Traveling Mercies February 22, 2021

St. Peter’s by-the-Sea, Gulfport, MS    

Keeping close while keeping our distance.  
A weekly guide for this journey.
Our destination: Big Love BACK By the Sea.

February 22, 2021

The Good News

Lenten Program
“Will you strive for justice and peace among all people,
and respect the dignity of every human being?
I will, with God’s help.”
[BCP Baptismal Covenant]

This year’s topic for Lenten discussion will cover Dignity in many forms.
In conjunction with Church of the Redeemer’s Father Chris Robinson, we will discuss the importance of practicing civility and humanity throughout several segments of our society:
Political, Theological, Social, Economic and Racial.

Tentatively, our meetings will alternate Wednesdays between St. Peter’s and Redeemer, at 6pm, and take place in-person and through Zoom meetings.

Check our Facebook page for updates.

Revised Worship Schedule
12:05 pm Wednesday In-person and LIVE Streaming Litany of Healing

11:00 am Thursday LIVE Streaming Centering Prayer with Rev.

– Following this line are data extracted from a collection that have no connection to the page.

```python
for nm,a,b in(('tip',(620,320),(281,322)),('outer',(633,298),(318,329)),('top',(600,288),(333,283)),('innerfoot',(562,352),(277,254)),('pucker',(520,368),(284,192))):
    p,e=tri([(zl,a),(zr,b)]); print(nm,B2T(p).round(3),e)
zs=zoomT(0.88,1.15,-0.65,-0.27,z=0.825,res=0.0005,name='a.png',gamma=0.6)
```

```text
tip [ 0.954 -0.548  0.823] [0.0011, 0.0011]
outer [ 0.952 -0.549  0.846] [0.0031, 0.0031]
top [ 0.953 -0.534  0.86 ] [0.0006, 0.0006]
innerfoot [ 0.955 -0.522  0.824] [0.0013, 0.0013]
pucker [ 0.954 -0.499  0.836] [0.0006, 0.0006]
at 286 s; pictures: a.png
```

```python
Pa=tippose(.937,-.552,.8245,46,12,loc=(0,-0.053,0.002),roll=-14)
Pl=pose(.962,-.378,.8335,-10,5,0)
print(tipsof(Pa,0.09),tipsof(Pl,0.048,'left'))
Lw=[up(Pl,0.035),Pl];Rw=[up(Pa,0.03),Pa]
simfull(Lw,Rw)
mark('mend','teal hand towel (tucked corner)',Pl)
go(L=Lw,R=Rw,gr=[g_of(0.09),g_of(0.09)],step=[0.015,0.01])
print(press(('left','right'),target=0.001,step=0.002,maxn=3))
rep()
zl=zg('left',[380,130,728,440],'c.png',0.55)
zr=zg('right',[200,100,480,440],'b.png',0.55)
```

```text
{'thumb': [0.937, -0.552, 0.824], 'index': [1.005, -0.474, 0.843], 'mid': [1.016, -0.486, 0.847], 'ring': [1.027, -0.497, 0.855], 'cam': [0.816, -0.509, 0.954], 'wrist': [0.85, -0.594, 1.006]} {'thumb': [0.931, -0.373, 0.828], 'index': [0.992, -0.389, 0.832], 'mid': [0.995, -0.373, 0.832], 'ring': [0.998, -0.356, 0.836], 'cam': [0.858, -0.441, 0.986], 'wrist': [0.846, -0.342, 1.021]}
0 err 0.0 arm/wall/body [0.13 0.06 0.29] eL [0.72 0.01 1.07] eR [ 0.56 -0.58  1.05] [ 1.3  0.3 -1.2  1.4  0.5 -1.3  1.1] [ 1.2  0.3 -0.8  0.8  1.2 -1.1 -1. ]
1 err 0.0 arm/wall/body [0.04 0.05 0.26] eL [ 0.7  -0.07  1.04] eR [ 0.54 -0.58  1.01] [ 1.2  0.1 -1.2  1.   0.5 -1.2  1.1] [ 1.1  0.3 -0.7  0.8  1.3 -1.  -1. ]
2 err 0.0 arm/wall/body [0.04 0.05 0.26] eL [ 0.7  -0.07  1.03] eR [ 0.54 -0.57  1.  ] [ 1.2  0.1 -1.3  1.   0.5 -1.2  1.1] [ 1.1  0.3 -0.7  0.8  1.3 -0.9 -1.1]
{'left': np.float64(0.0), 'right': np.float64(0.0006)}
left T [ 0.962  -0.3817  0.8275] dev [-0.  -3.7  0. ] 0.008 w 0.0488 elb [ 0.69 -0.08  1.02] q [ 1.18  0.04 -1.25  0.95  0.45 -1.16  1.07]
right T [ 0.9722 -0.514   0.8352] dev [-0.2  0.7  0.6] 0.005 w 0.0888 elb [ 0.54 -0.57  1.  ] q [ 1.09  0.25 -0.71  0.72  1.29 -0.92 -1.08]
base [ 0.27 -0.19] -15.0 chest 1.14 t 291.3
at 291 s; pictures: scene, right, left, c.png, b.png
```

Liz

8:00 am Sunday Rite I In-person and LIVE Streaming Service

10:30 am Sunday Rite II In-Person and LIVE Streaming Service

Worship guidance
– Wear your mask
– Wash your hands
– We are still at limited capacity to maintain social distancing.
      – RSVP not required
– Please sign -in upon arrival    
All of our services will continue to be streamed LIVE on Facebook and on our website

Would you like to be a reader ?
Interested in being an Usher?
Contact Susan at
be sure to include your contact info and time and date you can serve.

         Lent is here (sort of)

40 days (not including Sundays)

Lent continues (in the Western church)
Through our intentional acts of fastingrepentance, moderation, self-denial, and spiritual discipline, it is a time to reflect. The Lenten season is a time set aside to contemplate the life of Jesus; to consider his suffering and sacrifice, his life and death, burial and resurrection.

It’s no coincidence that Lent lasts 40 days but, what is the significance of 40 days ? The number 40 is mentioned 157 times in the Bible.
We recall Noah:

“The rain fell on the earth forty days and forty nights.”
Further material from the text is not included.